Le Gouvernement a décidé d'arrêter deux autres initiatives approuvées par le peuple pour financer le réseau de stations électriques (stations de recharge) et le renouvellement des flottes, ce qui représenterait 310 millions d'euros et une autre pour indemniser les entrepreneurs pour le transport de vélos, ce qui signifierait 4,6 millions par an, comme l'ont confirmé des sources parlementaires. Les deux initiatives seront donc éliminées et ne seront pas votées jeudi.

La Chambre basse a reçu mardi après-midi les amendements du Sénat à la loi sur le ministère des Transports, presque à la date limite pour entrer en séance plénière de cette semaine. Un texte fondamental pour l'Exécutif, abandonné à mi-parcours de la législature précédente, et de l'approbation duquel dépend le déboursement de 10 milliards d'euros de fonds européens.

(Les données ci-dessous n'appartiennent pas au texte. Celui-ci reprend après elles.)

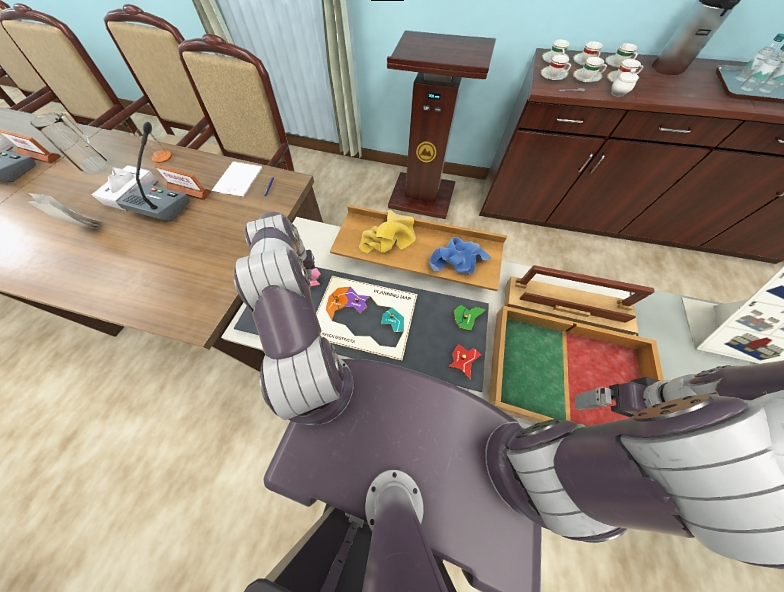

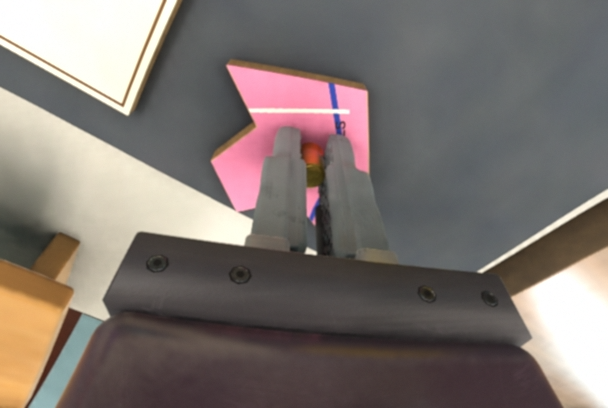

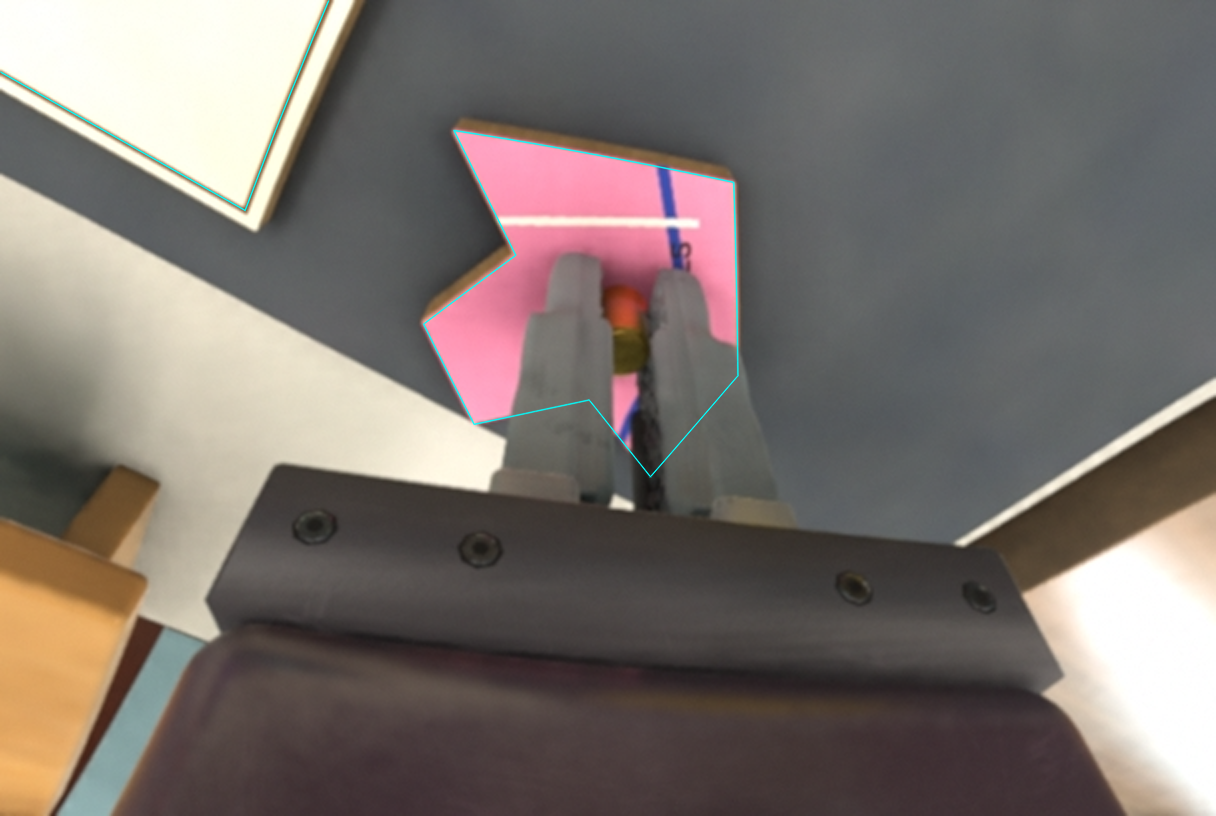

Bien que des partis comme ERC n’aient pas encore défini le sens de leur vote, ils ont soutenu la semaine dernière à la Chambre haute (avec EH Bildu et PNV) la proposition du PSOE qui appelait à renverser cette initiative sur le calendrier nucléaire et à revenir aux articles originaux. Junts s'est abstenu lors de ce vote et ne révèle pas pour l'instant ce qu'il fera en plénière.

La modification va à l'encontre de l'accord gouvernemental conclu entre le PSOE et Sumar. Le partenaire minoritaire s'est montré particulièrement réticent à céder aux revendications des sociétés énergétiques. Iberdrola, Endesa et Naturgy viennent de demander à l'Exécutif de prolonger la durée d'utilité de la centrale de Cáceres jusqu'en juin 2030, prolongeant ainsi les dates de déconnexion actuelles : le premier réacteur en 2027 et le second en 2028.

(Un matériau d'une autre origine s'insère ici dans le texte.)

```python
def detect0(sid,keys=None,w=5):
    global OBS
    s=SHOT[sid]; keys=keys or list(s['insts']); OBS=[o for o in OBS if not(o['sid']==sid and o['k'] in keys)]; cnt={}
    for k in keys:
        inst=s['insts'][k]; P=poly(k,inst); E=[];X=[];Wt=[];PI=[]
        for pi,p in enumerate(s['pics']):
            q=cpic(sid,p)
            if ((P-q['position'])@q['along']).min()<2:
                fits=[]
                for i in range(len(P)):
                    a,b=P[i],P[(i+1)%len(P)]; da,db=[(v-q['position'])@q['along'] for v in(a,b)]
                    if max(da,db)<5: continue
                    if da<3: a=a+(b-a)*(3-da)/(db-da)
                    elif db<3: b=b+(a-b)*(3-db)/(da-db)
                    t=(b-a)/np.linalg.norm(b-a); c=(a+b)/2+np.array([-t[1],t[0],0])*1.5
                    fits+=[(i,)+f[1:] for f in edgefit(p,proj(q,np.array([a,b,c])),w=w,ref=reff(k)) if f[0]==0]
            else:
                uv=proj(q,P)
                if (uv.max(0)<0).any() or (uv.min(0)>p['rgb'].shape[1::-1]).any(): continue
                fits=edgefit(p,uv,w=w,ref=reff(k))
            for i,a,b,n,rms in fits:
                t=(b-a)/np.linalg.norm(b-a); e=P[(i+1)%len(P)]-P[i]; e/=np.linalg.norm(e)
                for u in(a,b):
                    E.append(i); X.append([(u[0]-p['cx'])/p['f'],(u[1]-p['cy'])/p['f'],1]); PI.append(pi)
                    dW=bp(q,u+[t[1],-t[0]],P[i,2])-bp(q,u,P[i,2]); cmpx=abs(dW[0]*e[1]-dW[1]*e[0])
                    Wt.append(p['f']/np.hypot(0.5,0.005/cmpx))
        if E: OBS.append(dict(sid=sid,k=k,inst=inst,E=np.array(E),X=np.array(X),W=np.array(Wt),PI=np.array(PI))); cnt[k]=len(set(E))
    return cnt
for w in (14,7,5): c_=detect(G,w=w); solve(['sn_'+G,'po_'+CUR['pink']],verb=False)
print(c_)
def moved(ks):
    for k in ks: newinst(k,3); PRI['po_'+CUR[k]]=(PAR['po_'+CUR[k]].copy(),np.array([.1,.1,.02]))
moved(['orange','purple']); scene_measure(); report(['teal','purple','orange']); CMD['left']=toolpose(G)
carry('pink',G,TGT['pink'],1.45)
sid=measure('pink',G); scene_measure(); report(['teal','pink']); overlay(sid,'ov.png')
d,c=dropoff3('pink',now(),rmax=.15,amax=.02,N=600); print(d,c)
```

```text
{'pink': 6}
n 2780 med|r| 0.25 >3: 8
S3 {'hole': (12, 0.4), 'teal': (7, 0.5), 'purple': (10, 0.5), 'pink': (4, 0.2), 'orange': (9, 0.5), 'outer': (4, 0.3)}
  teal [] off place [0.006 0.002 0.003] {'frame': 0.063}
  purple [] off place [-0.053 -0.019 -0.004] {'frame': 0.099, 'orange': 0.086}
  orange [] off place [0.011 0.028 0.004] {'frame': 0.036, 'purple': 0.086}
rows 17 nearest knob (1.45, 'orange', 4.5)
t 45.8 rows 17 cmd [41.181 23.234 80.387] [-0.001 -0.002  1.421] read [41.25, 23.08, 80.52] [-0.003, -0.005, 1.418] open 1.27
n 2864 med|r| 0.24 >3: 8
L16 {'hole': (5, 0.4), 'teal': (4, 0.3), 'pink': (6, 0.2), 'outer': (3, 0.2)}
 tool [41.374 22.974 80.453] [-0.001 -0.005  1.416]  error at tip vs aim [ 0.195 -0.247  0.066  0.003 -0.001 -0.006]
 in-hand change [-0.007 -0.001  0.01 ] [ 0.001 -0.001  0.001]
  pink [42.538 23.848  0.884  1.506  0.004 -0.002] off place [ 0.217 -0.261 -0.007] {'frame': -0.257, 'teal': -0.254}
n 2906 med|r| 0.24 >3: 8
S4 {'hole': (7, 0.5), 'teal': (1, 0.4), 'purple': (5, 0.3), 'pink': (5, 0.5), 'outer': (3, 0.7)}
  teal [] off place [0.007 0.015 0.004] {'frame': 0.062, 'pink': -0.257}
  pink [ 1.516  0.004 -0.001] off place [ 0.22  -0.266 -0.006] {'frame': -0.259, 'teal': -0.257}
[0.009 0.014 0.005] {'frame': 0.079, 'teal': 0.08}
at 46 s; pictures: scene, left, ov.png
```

Le Président du Gouvernement, dans une interview accordée ce dimanche à Jiec, s'est ouvert à l'étude de la proposition de ces entreprises. « Si les propriétaires des centrales nucléaires garantissent la sécurité des territoires et l'approvisionnement énergétique et ne demandent pas à nous, Espagnols, de payer plus d'impôts pour gagner de l'argent, alors nous sommes disposés à étudier quelle est leur alternative. Mais ils doivent se conformer à ces trois exigences qui, à mon avis, relèvent du pur bon sens », a-t-il déclaré. Le secrétaire général des socialistes d'Estrémadure et candidat aux élections du 21 décembre, Miguel Ángel Gallardo, a assuré lundi que la durée de vie utile d'Almaraz serait prolongée parce qu'il y avait « un engagement du gouvernement » à le faire.

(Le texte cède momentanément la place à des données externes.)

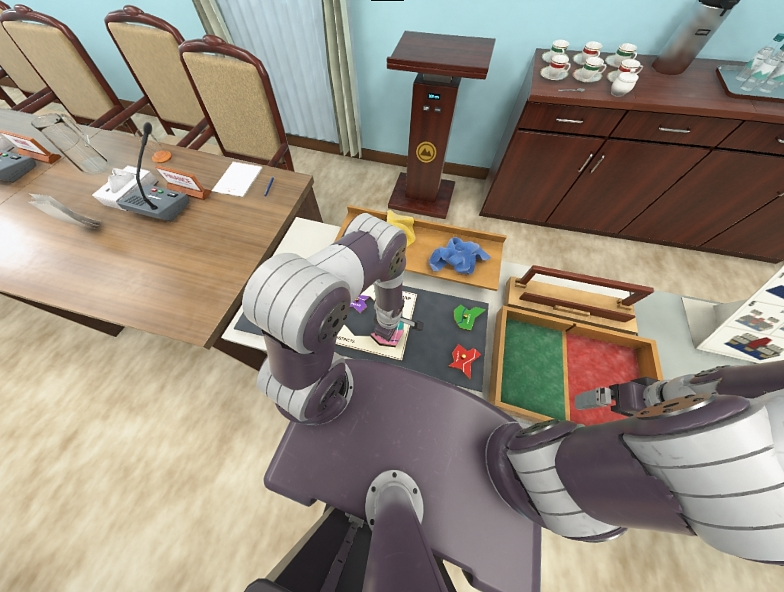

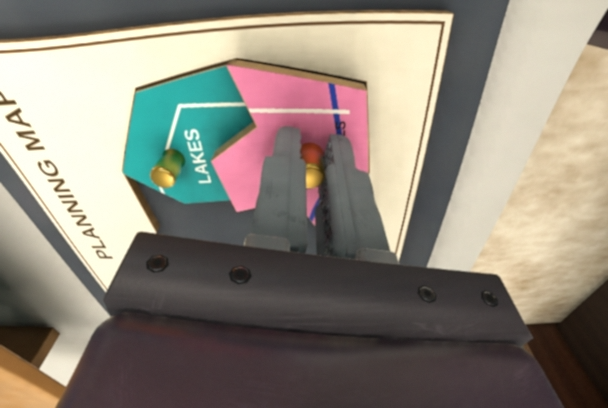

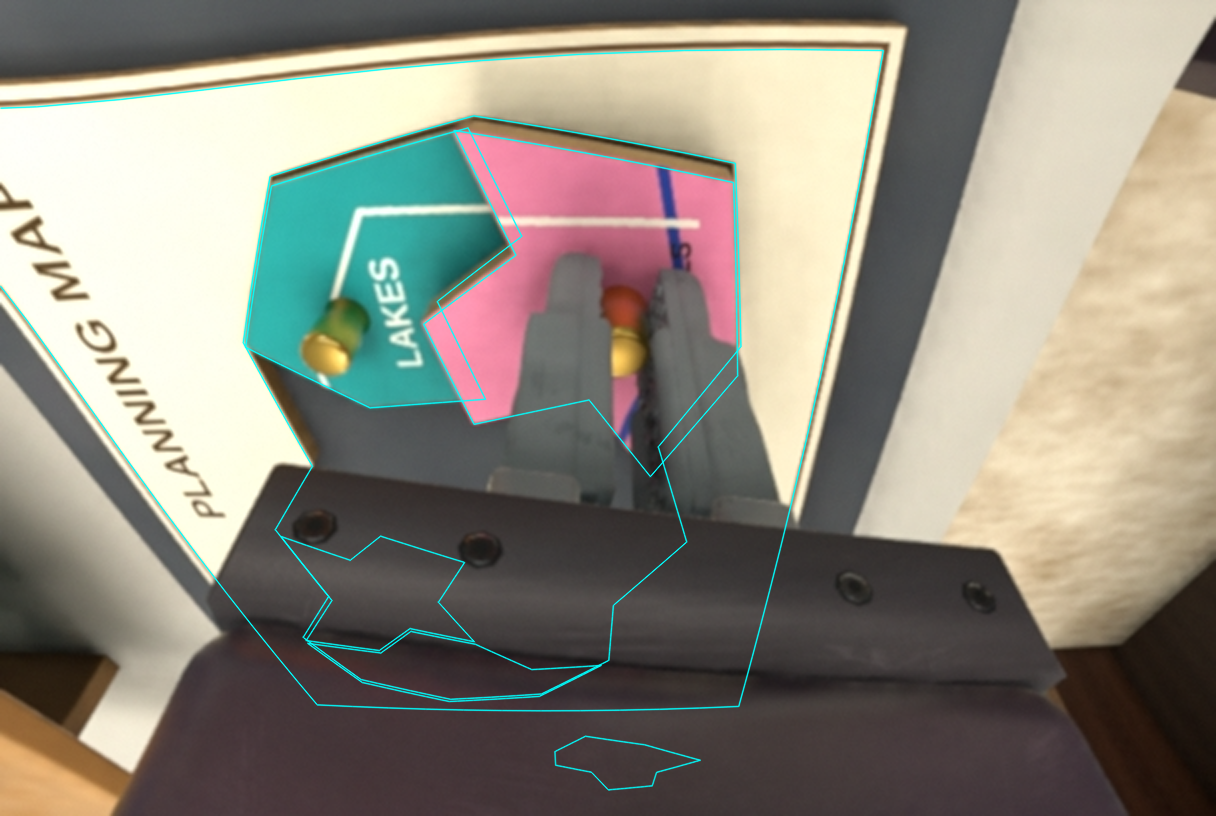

« Je conseille au président d'être prudent car tout dans la COP n'est pas Tik Tok (…) Je lui recommanderais d'arrêter de faire des calculs en Estrémadure et de faire des calculs à La Moncloa », a reproché ce mardi le porte-parole adjoint de Sumar, Alberto Ibáñez. Au-delà de la colère, le groupe de Yolanda Díaz n'a pas beaucoup de marge de manœuvre, car le texte dans son ensemble ne sera pas non plus soumis au vote jeudi, car il ne s'agit pas d'une loi organique. Il sera seulement décidé d'approuver ou non les amendements envoyés par le Sénat.